Губы у Николая расползлись в глуповатой улыбке.

– Во-вторых… Выходи за меня замуж.

– Я согласна!

Подождав, пока сердце малость угомонится, Воронин договорил:

– В-третьих… дай мне попить.

Яна протянула ему «грушу», и Николай потянул в себя холодный… сок? Нет, это был компот.

Ух, хорошо!

Ну, счастье не бывает долгим – в двери заглянул Гоцман и залучился.

– Я всегда говорил, что красивая девушка – это замечательная терапия! Ну-с, как себя чувствуете?
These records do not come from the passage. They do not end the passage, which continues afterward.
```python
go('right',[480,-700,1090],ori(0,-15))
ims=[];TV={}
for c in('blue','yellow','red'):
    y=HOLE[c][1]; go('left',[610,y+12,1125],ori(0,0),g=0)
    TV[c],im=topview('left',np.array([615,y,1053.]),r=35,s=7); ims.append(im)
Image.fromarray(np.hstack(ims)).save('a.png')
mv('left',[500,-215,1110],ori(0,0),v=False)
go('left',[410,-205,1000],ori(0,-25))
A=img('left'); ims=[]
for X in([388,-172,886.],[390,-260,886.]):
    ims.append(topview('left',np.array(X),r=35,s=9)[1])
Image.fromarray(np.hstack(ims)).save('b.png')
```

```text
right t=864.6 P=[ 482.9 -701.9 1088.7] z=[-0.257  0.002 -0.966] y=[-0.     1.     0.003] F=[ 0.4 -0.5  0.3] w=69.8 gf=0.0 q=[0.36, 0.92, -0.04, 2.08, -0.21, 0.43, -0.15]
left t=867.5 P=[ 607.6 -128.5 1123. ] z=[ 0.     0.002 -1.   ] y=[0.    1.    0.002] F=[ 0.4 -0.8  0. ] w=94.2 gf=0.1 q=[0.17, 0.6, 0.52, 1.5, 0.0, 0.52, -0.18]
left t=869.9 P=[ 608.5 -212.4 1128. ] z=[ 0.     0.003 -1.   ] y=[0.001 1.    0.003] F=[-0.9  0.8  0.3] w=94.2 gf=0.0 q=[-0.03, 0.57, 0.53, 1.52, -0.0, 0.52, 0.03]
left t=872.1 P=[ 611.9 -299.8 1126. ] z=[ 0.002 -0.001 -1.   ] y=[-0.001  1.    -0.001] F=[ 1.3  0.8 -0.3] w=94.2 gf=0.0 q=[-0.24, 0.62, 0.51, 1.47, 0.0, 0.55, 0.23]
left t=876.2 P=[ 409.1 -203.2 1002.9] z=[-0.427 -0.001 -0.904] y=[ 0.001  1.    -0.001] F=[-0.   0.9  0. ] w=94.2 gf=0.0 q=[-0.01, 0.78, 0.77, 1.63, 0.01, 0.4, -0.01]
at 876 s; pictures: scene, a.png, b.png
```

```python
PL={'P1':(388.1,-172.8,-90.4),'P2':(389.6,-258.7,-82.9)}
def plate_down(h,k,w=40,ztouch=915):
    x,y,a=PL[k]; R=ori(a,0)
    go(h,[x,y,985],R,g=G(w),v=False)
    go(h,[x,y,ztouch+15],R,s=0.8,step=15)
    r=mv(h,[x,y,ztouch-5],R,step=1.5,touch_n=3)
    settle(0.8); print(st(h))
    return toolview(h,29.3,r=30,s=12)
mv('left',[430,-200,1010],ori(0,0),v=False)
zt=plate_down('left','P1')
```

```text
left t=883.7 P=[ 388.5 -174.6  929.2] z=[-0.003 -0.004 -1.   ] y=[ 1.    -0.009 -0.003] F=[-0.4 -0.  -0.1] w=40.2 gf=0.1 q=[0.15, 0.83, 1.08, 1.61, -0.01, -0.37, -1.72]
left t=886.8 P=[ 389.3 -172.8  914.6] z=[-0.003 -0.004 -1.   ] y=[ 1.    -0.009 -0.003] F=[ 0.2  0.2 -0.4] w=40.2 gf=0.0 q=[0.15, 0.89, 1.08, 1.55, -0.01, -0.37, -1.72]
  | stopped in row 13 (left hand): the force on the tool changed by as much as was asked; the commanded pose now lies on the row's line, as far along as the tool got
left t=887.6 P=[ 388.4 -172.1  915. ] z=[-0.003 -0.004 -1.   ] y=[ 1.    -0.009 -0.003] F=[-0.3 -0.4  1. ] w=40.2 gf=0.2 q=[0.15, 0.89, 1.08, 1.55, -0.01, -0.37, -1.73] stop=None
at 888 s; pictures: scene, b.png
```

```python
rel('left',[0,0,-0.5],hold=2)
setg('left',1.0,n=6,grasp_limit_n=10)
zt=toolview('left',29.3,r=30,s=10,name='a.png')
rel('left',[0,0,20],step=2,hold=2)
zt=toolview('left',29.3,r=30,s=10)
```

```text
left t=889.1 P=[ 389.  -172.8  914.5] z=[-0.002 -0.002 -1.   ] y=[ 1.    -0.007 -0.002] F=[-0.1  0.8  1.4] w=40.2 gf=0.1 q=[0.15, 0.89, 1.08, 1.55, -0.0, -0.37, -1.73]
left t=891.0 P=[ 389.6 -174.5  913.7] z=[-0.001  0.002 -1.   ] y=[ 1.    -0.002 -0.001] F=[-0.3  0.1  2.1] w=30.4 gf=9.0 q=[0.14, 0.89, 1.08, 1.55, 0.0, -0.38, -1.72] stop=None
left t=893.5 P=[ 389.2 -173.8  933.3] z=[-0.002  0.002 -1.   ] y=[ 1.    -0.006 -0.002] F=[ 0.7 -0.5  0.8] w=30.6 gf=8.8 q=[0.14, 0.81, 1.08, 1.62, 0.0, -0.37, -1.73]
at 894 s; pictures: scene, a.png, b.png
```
– Да не так, чтобы очень… Мне что, и в ногу прилетело?

– Милый мой, да мы на вас семь дырок заштопали!

– А я и не почувствовал… Доктор, мы всех сбили?

– Всех! Одному, правда, удалось сесть – он парашют выпустил вовремя, – да только Вальцев с ребятками расстрелял модуль из пулеметов. Один только и выжил, у меня валяется. Пришлось его отдельно устраивать – кричит по ночам. Ладно, отдыхайте. Яна, вам тоже лучше уйти – девчачью терапию надо принимать понемногу. У пациента сил едва хватает, чтобы рот растянуть в улыбке!

Яна огорчилась, но послушалась.

И потянулись долгие, тягучие дни выздоровления.

Побыть в одиночестве Воронину удавалось редко, его палата напоминала проходной двор.